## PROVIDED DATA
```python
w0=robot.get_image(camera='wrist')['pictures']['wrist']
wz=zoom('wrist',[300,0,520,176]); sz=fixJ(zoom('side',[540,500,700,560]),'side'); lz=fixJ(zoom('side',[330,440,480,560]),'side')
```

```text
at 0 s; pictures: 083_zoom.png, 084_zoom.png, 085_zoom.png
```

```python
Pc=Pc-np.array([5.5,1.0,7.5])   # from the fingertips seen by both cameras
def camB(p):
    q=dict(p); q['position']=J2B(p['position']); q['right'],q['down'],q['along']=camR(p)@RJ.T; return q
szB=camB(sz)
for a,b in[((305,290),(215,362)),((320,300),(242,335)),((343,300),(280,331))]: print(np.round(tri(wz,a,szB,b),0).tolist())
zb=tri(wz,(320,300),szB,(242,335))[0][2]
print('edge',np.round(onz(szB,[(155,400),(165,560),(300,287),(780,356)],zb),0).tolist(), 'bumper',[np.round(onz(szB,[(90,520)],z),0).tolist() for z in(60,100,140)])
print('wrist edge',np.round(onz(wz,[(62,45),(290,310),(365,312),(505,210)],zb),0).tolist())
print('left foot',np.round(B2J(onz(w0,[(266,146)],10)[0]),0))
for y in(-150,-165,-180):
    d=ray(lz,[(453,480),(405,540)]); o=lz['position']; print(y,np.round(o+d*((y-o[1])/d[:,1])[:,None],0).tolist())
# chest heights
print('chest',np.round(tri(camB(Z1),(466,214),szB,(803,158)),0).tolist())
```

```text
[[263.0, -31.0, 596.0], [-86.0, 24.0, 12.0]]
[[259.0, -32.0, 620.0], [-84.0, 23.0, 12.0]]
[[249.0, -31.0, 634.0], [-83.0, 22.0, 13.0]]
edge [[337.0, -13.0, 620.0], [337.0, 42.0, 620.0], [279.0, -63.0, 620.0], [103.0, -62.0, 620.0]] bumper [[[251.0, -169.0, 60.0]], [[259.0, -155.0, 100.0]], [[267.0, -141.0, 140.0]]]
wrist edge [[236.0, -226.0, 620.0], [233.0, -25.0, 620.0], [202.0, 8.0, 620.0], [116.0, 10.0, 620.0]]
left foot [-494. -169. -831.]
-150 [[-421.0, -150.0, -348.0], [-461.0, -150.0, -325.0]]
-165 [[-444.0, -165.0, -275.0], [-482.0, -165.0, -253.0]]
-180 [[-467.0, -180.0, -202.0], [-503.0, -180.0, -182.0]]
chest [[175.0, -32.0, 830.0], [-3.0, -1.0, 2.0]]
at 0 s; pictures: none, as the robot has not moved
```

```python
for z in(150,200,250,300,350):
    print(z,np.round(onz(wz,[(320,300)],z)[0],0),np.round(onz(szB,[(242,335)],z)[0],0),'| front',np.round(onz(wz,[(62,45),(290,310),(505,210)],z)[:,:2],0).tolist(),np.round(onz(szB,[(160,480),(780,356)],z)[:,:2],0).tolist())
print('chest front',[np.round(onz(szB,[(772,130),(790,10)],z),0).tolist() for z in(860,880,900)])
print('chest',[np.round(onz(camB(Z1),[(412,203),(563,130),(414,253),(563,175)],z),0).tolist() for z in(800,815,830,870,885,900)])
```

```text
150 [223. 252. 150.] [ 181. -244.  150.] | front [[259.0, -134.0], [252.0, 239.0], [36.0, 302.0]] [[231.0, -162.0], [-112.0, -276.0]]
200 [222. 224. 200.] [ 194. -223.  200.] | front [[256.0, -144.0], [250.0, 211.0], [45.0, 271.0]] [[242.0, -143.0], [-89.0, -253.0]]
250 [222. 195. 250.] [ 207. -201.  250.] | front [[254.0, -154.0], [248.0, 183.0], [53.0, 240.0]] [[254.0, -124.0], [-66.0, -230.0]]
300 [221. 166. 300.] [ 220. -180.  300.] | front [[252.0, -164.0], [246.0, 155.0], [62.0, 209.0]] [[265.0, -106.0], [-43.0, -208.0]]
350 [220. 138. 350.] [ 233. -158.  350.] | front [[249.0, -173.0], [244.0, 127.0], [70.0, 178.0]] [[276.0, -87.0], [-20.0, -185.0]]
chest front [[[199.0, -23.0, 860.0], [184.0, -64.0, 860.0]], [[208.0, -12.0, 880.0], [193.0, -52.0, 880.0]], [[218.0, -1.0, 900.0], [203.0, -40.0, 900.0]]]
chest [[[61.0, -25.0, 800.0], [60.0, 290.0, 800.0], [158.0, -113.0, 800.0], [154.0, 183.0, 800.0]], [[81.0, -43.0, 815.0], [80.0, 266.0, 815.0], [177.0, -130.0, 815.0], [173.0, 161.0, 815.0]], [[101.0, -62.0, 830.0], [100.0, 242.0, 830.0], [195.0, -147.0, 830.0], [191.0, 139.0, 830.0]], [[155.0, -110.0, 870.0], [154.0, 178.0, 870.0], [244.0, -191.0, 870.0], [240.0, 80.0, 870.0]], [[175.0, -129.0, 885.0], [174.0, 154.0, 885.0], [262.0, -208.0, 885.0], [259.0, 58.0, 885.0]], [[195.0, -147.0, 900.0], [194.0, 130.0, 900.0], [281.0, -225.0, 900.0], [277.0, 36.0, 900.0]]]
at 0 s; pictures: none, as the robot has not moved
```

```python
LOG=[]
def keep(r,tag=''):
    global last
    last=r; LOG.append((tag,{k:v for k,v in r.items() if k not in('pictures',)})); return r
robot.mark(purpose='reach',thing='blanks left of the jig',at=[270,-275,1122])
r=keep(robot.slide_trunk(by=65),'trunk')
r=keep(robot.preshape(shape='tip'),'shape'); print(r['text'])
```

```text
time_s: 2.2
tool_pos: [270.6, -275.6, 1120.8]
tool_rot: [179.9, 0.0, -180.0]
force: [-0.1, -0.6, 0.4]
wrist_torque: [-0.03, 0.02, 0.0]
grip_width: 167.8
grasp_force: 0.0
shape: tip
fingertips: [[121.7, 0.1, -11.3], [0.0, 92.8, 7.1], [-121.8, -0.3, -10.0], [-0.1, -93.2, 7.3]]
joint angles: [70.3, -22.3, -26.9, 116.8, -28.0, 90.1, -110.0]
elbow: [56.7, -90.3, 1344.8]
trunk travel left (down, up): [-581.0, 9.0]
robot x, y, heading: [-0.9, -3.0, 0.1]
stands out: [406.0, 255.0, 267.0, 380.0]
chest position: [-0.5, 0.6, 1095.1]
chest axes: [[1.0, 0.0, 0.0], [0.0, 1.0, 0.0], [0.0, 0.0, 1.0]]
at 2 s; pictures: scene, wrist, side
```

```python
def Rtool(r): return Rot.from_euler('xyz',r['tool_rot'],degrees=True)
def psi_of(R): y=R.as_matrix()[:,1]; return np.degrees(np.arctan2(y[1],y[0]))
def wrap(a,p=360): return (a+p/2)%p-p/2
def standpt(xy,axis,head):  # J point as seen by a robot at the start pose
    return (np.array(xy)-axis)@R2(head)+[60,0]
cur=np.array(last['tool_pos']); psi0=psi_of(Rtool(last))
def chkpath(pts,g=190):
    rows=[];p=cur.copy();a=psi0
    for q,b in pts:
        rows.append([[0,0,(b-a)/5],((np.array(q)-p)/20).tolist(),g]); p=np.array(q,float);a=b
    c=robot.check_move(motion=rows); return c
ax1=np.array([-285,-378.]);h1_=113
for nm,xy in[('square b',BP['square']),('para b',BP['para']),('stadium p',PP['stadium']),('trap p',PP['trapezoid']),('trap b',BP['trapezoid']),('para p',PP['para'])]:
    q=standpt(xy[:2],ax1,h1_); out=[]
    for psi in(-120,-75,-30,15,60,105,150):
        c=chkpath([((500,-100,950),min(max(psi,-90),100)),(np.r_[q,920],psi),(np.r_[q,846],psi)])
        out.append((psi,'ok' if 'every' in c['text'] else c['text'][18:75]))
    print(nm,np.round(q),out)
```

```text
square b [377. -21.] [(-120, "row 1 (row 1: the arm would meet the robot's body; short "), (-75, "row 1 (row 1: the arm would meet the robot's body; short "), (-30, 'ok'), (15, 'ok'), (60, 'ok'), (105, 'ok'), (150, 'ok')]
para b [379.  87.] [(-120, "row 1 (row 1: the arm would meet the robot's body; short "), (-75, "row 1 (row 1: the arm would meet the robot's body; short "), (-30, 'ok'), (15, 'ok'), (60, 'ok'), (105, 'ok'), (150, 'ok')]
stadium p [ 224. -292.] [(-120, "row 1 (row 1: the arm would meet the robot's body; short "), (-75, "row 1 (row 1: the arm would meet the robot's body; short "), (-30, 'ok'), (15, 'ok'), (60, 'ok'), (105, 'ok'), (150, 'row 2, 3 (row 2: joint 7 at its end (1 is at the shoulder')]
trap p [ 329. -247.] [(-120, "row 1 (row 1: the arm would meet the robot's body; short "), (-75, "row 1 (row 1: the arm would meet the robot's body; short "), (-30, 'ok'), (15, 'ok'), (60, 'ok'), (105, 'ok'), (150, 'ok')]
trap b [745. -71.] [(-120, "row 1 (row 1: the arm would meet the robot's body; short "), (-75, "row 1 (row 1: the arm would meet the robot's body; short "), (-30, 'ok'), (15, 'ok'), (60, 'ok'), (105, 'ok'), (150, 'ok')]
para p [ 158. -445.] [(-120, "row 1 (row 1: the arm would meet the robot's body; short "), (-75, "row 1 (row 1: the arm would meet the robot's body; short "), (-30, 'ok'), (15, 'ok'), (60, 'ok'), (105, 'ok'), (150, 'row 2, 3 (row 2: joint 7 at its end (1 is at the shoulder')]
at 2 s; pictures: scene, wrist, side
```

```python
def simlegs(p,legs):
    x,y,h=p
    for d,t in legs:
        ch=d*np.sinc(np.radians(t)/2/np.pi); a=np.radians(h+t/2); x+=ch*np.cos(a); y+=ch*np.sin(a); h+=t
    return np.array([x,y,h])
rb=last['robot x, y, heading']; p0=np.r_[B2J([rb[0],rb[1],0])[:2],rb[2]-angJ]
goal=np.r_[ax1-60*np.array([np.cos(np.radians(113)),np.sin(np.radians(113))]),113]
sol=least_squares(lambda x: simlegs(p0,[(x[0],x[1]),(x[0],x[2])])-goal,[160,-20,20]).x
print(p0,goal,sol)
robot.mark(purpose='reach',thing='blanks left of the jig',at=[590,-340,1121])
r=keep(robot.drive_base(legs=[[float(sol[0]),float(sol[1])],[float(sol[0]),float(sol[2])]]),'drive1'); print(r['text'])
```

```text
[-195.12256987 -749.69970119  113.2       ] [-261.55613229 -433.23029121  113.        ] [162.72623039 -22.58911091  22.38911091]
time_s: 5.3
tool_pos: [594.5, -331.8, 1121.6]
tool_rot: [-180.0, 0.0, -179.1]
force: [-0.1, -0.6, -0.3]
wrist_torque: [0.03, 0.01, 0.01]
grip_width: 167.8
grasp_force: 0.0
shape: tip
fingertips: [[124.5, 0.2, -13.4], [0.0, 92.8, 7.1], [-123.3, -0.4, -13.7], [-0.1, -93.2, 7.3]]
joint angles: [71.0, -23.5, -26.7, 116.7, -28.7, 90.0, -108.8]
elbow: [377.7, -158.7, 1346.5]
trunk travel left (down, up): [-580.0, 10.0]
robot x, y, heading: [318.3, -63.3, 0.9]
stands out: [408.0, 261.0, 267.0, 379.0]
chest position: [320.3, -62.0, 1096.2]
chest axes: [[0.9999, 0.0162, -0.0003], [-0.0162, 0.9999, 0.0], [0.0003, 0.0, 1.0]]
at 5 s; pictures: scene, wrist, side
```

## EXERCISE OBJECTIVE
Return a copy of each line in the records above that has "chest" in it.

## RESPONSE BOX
# chest heights
print('chest',np.round(tri(camB(Z1),(466,214),szB,(803,158)),0).tolist())
chest [[175.0, -32.0, 830.0], [-3.0, -1.0, 2.0]]
print('chest front',[np.round(onz(szB,[(772,130),(790,10)],z),0).tolist() for z in(860,880,900)])
print('chest',[np.round(onz(camB(Z1),[(412,203),(563,130),(414,253),(563,175)],z),0).tolist() for z in(800,815,830,870,885,900)])
chest front [[[199.0, -23.0, 860.0], [184.0, -64.0, 860.0]], [[208.0, -12.0, 880.0], [193.0, -52.0, 880.0]], [[218.0, -1.0, 900.0], [203.0, -40.0, 900.0]]]
chest [[[61.0, -25.0, 800.0], [60.0, 290.0, 800.0], [158.0, -113.0, 800.0], [154.0, 183.0, 800.0]], [[81.0, -43.0, 815.0], [80.0, 266.0, 815.0], [177.0, -130.0, 815.0], [173.0, 161.0, 815.0]], [[101.0, -62.0, 830.0], [100.0, 242.0, 830.0], [195.0, -147.0, 830.0], [191.0, 139.0, 830.0]], [[155.0, -110.0, 870.0], [154.0, 178.0, 870.0], [244.0, -191.0, 870.0], [240.0, 80.0, 870.0]], [[175.0, -129.0, 885.0], [174.0, 154.0, 885.0], [262.0, -208.0, 885.0], [259.0, 58.0, 885.0]], [[195.0, -147.0, 900.0], [194.0, 130.0, 900.0], [281.0, -225.0, 900.0], [277.0, 36.0, 900.0]]]
chest position: [-0.5, 0.6, 1095.1]
chest axes: [[1.0, 0.0, 0.0], [0.0, 1.0, 0.0], [0.0, 0.0, 1.0]]
chest position: [320.3, -62.0, 1096.2]
chest axes: [[0.9999, 0.0162, -0.0003], [-0.0162, 0.9999, 0.0], [0.0003, 0.0, 1.0]]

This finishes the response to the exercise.